“It looks like Damien Echols finally killed someone.”


These three young boys were found brutally murdered.  When police speculated about the assailant, the juvenile probation officer assisting at the scene said a local teenager, Damien Echols, was “capable” of committing the murders, stating “it looks like Damien Echols finally killed someone.”

That was pretty much all it took.  The small town West Memphis investigators saw these hogtied, partially mutilated young bodies, and they instantly assumed it was the work of a satanist cult.  Because Echols listened to bands like Metallica, and because he had been involved in some petty crimes, the police centered their investigation on him, and, eventually, his two friends Jessie Misskelley and Charles Baldwin.

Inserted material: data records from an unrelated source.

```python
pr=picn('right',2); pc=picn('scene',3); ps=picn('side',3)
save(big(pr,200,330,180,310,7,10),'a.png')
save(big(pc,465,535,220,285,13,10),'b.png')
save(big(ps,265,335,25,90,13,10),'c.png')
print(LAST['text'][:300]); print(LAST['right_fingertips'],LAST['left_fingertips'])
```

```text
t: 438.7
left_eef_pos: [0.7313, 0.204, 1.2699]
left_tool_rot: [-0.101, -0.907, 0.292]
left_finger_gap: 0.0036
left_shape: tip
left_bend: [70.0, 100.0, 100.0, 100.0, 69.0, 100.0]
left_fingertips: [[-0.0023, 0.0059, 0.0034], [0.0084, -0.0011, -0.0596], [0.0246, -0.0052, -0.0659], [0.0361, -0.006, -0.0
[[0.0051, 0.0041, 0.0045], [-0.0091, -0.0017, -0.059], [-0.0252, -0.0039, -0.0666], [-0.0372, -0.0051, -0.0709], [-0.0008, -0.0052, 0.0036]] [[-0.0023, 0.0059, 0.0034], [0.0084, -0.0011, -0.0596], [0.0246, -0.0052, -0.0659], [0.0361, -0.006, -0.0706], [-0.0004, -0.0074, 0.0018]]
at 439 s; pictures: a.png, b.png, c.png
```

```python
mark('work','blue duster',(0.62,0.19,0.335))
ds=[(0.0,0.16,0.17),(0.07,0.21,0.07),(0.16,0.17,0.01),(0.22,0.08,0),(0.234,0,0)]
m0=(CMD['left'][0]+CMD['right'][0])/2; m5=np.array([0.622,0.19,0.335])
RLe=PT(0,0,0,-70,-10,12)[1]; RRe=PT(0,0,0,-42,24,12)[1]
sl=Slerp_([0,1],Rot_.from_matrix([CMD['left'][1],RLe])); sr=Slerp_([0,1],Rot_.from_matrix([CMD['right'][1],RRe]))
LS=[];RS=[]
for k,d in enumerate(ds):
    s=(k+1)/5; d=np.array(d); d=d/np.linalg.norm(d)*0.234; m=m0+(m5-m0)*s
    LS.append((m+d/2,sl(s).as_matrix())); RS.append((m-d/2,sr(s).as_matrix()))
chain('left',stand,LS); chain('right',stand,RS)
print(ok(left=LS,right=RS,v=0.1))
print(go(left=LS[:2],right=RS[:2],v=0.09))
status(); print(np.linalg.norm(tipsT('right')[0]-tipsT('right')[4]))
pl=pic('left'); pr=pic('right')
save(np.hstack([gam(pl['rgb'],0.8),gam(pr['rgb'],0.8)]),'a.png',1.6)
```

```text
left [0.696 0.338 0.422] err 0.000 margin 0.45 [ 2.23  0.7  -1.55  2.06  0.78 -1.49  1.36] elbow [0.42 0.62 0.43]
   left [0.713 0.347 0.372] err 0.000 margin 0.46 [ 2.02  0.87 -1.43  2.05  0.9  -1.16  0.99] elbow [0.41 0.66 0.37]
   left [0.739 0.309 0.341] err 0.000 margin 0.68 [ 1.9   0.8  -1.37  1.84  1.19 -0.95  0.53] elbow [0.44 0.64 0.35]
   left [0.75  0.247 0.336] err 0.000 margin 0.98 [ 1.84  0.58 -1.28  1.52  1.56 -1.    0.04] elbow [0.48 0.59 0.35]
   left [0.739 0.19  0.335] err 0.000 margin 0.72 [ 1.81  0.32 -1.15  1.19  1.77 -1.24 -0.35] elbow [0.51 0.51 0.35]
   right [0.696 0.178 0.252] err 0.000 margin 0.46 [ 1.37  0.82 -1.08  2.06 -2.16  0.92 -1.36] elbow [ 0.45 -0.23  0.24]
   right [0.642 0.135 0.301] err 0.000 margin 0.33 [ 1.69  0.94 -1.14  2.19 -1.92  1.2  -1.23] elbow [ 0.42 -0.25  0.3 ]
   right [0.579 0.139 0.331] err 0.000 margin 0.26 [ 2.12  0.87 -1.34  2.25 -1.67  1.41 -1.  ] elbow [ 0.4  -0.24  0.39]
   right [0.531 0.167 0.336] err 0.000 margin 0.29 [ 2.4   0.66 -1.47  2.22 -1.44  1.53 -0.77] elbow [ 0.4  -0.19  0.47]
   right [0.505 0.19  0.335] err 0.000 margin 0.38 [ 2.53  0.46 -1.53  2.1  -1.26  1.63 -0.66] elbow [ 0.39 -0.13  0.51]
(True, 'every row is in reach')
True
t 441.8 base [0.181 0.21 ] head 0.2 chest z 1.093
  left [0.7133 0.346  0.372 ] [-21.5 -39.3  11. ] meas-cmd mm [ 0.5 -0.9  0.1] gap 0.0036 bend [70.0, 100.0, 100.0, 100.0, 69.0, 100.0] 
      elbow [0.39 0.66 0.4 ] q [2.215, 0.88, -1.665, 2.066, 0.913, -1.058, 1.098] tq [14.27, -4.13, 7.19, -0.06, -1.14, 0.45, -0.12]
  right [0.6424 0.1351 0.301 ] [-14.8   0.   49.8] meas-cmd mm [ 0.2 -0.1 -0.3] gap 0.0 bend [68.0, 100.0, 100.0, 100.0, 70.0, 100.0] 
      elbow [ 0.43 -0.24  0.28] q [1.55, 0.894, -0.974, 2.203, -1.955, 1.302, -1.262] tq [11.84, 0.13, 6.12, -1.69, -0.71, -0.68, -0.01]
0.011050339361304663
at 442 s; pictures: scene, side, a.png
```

John Douglas, a former FBI agent who now profiles violent criminals for law enforcement says that, in reality, the eight-year-old victims were not killed by three unsophisticated teenagers, but rather by a single assailant who was almost certainly a grown man with a violent past.  The actual killer would have had a violent past, and a very personal reason for killing these boys.

In other words, this crime was not committed by a satanic cult of teenagers,  but rather by a single disturbed man who knew these boys and had a personal reason for degrading them as well as killing them.

The West Memphis Three spent nearly twenty years in jail before three HBO documentaries over the course of 15 years produced a staggering amount of evidence indicating the trio’s innocence.  A new documentary called West of Memphis is separate from those other, previous documentaries, but it condenses the entire story into one film that acts as another huge data point in the growing mountain of cases that suggest our justice system is broken and desperately in need of reform.